Infants don't get the same diseases that adult AIDS patients do

Jan 31, 2006 10:58 GMT  ·  By

Researchers have discovered a new "gateway" that could allow them to devise a therapy for the diseases of the immune system, such as AIDS.

The Mayo Clinic-led study, conducted with colleagues in Toronto and Baltimore and reported in the early online edition of the February 1 Journal of Immunology, found that when a baby's immune system is deficient, some type of protective system goes into action.

The researchers studied 20 patients who as infants underwent heart transplantation and had their thymus (a small glandular organ that is situated behind the top of the breastbone, serving as the site of T cell differentiation. The thymus increases gradually in size and activity until puberty, becoming vestigial thereafter removed, Dictionary.com). As a result the infants were deficient in T cells, the cells depleted in AIDS patients that are crucial to fighting viruses and cancer tumors.

They found that over a 10-year-period the infant transplant patients resisted the same infections that often kill adult AIDS patients. The transplant patients maintained their health even with low T cell counts.

"We are very excited by this result.

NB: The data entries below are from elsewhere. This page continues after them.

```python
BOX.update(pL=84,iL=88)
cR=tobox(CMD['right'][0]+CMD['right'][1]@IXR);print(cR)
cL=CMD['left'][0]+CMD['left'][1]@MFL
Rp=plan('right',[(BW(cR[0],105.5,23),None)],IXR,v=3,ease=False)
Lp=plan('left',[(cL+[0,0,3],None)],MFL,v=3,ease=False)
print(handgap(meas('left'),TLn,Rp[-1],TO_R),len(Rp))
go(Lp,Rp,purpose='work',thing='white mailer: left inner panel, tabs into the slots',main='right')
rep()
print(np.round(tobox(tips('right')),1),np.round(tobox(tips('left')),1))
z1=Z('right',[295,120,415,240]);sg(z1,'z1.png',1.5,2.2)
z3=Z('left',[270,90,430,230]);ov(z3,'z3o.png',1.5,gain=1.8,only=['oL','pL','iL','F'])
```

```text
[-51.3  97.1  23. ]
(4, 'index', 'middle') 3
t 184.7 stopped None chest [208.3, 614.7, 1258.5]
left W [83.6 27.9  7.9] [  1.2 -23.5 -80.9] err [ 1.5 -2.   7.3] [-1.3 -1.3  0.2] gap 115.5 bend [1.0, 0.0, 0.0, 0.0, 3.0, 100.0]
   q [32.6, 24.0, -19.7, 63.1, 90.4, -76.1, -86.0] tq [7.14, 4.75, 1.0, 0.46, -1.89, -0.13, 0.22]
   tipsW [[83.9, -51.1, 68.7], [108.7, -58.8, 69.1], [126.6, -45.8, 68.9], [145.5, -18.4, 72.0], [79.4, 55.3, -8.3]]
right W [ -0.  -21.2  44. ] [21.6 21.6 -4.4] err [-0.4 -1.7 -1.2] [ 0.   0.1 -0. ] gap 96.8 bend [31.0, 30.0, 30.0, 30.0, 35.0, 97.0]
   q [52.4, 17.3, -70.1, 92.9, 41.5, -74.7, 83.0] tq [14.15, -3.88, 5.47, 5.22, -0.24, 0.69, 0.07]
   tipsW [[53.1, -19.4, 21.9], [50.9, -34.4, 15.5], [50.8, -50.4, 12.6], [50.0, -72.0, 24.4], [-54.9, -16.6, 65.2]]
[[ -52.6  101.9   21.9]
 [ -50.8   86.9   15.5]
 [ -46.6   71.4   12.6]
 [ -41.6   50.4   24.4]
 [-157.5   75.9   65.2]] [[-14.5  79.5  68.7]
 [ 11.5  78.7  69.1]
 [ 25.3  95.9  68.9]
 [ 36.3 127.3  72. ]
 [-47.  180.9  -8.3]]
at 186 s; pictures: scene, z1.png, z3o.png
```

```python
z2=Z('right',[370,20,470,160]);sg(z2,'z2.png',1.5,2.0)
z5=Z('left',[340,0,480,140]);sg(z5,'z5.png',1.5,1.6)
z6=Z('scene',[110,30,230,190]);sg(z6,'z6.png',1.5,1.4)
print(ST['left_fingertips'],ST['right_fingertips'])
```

This will be the first step to discovering how to make the immune system work in patients who have severe defects in their immune systems or who have cancer," says Jeffrey Platt, M.D., the Mayo transplant researcher who led the team.

"We were struck by the fact that when a heart transplant is carried out in very young infants, the thymus that produces T cells is removed and a drug is given that depletes T cells. Yet the infants don't get the same diseases that adult AIDS patients do, even though the transplanted infants are basically a model of AIDS," Dr. Platt added.

If this ability of infant-transplant patients' immune systems can be identified and enlisted to fight viruses without T cells, it perhaps could be therapeutically manipulated in adult patients to arrive at new and better treatments for various diseases involving immune system deficiencies.